According to IRENA literature, in some countries, energy storage – and electricity storage in particular – can mitigate the impact of adding variable electricity generation from renewables, while in other countries, the need to mitigate impact of renewables is less of a driver for deploying storage.

However, IRENA said: “In both cases, electricity storage technologies provide new opportunities for restructuring the power system. For emerging economies or isolated states, it will even allow leapfrogging to new grid systems that are more decentralised, more variable, and run without marginal costs.”

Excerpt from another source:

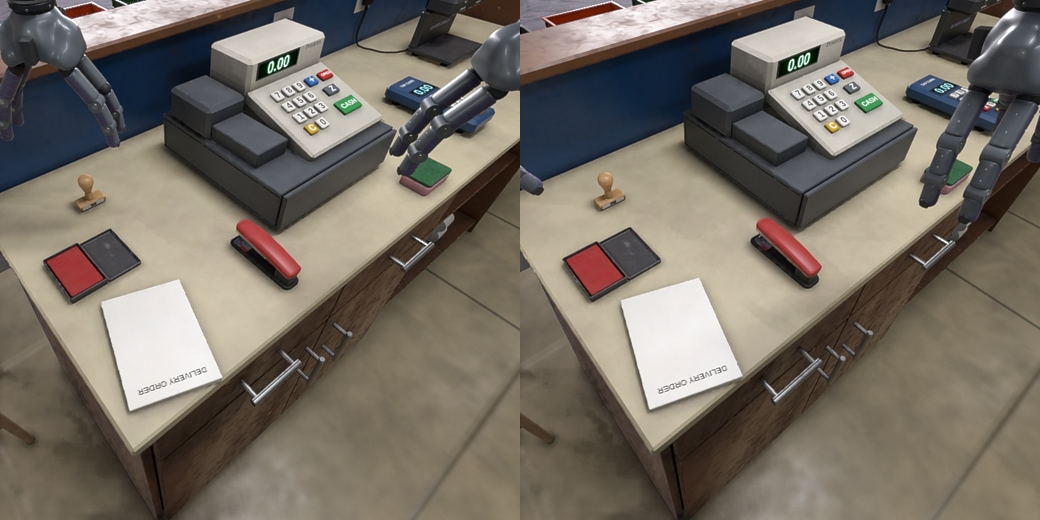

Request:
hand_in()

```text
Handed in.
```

IRENA has previously issued its renewable energy roadmap, REmap 2030, which asserts that by the year 2030, the global share of power generated by renewable energy could be brought up to 44%. Without the roadmap, in a business-as-usual scenario, the 2030 percentage will be 26%, according to IRENA. At present the proportion of total power generation by renewable energy is closer to 20%.

In considering the possibility of using energy storage to help achieve this increase in renewable energy generation, the association is now looking to develop a separate roadmap for progress in energy storage at the event. IRENA claims that the 50 or so attendees at the workshop will include “policy makers, industry representatives, academics and other relevant stakeholders”.

Energy Storage Europe 2014 will be chaired by Professor Eicke R Weber, director of the Fraunhofer Institute for Solar Energy Systems. Weber also serves as president of the German energy storage association, BVES, as well as being speaker for the Fraunhofer Energy Alliance, which brings together experts in energy technologies and research, from 11 different Fraunhofer research institute to pool their knowledge and academic resources.

Following the European conference and exhibition there will also be regional energy storage events throughout the year in Beijing, San Jose, Tokyo and New Delhi.

The emergence of energy storage has gained momentum recently, with the Electrical Energy Storage exhibition scheduled to be held as part of Intersolar Europe in June.

Volume 12 of Solar Business Focus, available online now, includes the feature 'Put up or shut up time for storage', based on interviews and briefings with experts and industry participants.

This article has been amended to correct an error in reporting the IRENA REmap renewable energy roadmap's projected figures.